UBS wealth management outflows take shine off profit jump

By Michael Shields

ZURICH (Reuters) - UBS reported a surprise outflow of funds from its flagship wealth management business on Tuesday, overshadowing its best annual results since 2010 and a higher than expected dividend payout.

The Swiss bank's shares fell 8 percent to hit their lowest in almost a year after it reported a fourth-quarter net new money outflow of 3.4 billion Swiss francs (2.29 billion pound) at its wealth management arm, as an exodus from emerging markets and Europe offset inflows from Asia and Switzerland.

Chief Executive Sergio Ermotti said volatile markets in early 2016, and the relative strength of the Swiss franc, meant it was too early to make revenue forecasts this year.

But he said the bank was sticking with its plan to invest more in its Chinese business and double its number of clients there, despite the country's slowing economic growth and wild gyrations in its stock market.

"Clearly we have to manage these next few quarters of volatility in China but the trend remains intact," he told an analyst conference call.

Ermotti said the bank was keeping its general annual goal of 3-5 percent net new money at its wealth management business despite the fourth-quarter outflow.

UBS has reshaped its strategy in the wake of the global financial crisis, slimming down its investment bank and focussing more on wealth management, which now accounts for in excess of 50 percent of its operating profit.

STRONG 2015

Net profit at Switzerland's biggest bank advanced to 6.20 billion Swiss francs in 2015, topping the 5.75 billion francs analysts had forecast in a Reuters poll.

Fourth-quarter net profit of 949 million francs easily beat expectations, but was flattered by one-off factors.

The bank also proposed raising its 2015 dividend to 0.85 Swiss franc per share, including a special payout of 0.25 francs, just ahead of analysts' forecasts.

UBS's strong earnings have bucked the trend at most of its European peers, many of which are trailing the Swiss bank when it comes to overhauling their investment banks. Rival Credit Suisse, in the midst of this process, reports results on Thursday.

"UBS is a well restructured bank but is not immune to an Asia slowdown in our view," JPMorgan Cazenove analysts wrote in a research note, keeping a neutral rating on the stock.

UBS said it saw very low levels of client activity and pronounced risk aversion in the fourth quarter, when it booked a net tax benefit of 715 million francs thanks to revaluing deferred tax assets.

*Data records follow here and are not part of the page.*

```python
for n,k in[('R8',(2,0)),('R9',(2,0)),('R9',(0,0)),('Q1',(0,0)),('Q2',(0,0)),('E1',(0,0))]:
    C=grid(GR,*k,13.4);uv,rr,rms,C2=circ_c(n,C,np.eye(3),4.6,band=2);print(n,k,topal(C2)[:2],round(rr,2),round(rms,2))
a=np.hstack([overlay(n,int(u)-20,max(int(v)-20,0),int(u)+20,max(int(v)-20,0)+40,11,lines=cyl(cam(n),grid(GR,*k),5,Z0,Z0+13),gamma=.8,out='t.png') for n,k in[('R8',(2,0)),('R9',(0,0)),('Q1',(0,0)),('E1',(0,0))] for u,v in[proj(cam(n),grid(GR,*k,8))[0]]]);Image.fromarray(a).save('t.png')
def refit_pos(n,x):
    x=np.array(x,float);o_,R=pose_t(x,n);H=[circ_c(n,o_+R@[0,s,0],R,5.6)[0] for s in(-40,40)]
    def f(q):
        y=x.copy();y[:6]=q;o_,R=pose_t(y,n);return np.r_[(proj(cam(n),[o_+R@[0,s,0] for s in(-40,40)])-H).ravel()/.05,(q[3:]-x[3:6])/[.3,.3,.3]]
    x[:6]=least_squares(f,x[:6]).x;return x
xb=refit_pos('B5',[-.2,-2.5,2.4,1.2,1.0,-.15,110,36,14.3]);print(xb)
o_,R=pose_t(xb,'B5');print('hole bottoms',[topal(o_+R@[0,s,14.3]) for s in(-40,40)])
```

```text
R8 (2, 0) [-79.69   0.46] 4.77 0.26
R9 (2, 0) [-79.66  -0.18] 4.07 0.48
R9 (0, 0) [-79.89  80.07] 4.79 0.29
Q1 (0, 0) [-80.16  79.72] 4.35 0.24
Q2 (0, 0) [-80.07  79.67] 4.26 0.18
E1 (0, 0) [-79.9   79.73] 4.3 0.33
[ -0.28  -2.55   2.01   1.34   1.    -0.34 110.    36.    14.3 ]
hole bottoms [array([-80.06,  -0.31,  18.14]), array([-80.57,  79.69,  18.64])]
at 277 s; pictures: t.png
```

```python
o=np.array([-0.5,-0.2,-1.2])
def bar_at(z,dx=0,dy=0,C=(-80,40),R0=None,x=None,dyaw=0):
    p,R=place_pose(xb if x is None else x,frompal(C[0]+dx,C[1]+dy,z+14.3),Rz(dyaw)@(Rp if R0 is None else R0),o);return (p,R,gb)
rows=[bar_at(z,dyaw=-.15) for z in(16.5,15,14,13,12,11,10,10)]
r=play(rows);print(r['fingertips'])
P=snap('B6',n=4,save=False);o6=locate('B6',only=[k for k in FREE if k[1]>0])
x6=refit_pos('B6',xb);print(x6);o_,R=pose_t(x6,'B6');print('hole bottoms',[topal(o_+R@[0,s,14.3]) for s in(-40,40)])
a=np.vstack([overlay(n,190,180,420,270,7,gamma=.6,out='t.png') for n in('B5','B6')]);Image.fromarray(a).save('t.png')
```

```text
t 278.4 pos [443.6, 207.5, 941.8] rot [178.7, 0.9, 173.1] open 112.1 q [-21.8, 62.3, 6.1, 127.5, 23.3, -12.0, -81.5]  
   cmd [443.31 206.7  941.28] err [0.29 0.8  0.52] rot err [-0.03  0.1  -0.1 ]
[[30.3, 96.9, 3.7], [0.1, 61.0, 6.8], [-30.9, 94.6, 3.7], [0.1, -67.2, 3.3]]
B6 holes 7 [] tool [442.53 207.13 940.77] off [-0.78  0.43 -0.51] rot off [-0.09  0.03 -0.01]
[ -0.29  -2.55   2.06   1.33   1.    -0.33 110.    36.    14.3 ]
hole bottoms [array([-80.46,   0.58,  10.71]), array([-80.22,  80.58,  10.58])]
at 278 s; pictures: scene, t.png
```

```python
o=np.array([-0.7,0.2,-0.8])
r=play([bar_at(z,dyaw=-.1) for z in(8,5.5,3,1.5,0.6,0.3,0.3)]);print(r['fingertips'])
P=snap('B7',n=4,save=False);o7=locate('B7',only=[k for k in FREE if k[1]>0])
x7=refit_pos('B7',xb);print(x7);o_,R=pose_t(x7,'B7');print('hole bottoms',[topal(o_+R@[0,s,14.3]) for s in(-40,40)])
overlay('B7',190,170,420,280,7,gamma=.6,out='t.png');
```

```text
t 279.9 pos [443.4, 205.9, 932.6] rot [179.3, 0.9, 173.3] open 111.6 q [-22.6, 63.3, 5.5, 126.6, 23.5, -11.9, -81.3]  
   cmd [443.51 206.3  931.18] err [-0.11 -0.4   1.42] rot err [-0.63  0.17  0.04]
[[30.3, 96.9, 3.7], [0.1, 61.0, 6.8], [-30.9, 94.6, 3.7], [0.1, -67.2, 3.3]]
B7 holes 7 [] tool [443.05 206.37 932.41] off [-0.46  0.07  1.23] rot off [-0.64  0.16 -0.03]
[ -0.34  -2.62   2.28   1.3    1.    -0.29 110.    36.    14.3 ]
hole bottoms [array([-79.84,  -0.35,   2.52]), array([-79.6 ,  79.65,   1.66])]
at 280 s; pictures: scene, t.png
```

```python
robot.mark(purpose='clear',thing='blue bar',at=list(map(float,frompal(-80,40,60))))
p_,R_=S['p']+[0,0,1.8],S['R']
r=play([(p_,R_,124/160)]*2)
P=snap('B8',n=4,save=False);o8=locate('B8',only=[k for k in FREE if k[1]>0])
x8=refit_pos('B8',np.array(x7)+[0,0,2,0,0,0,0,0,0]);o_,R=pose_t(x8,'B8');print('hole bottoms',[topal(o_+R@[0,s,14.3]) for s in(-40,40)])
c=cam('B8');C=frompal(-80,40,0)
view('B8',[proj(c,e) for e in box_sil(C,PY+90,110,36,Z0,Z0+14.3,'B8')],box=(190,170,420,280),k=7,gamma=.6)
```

It had quarterly provisions of 365 million francs for litigation and regulatory matters.

"Negative market performance and substantial market volatility since the start of 2016, low interest rates and the relative strength of the Swiss franc, particularly against the euro, continue to present headwinds," it said in its outlook.

Regulatory costs would remain a burden, it said, adding: "We will continue to execute the measures we announced to mitigate these effects as we work towards our financial targets."

UBS stock trades at around 11 times 12-month forward earnings per share, a slight premium to rival Credit Suisse but a discount to Julius Baer, according to StarMine, which weights analyst estimates by their previous forecasting accuracy.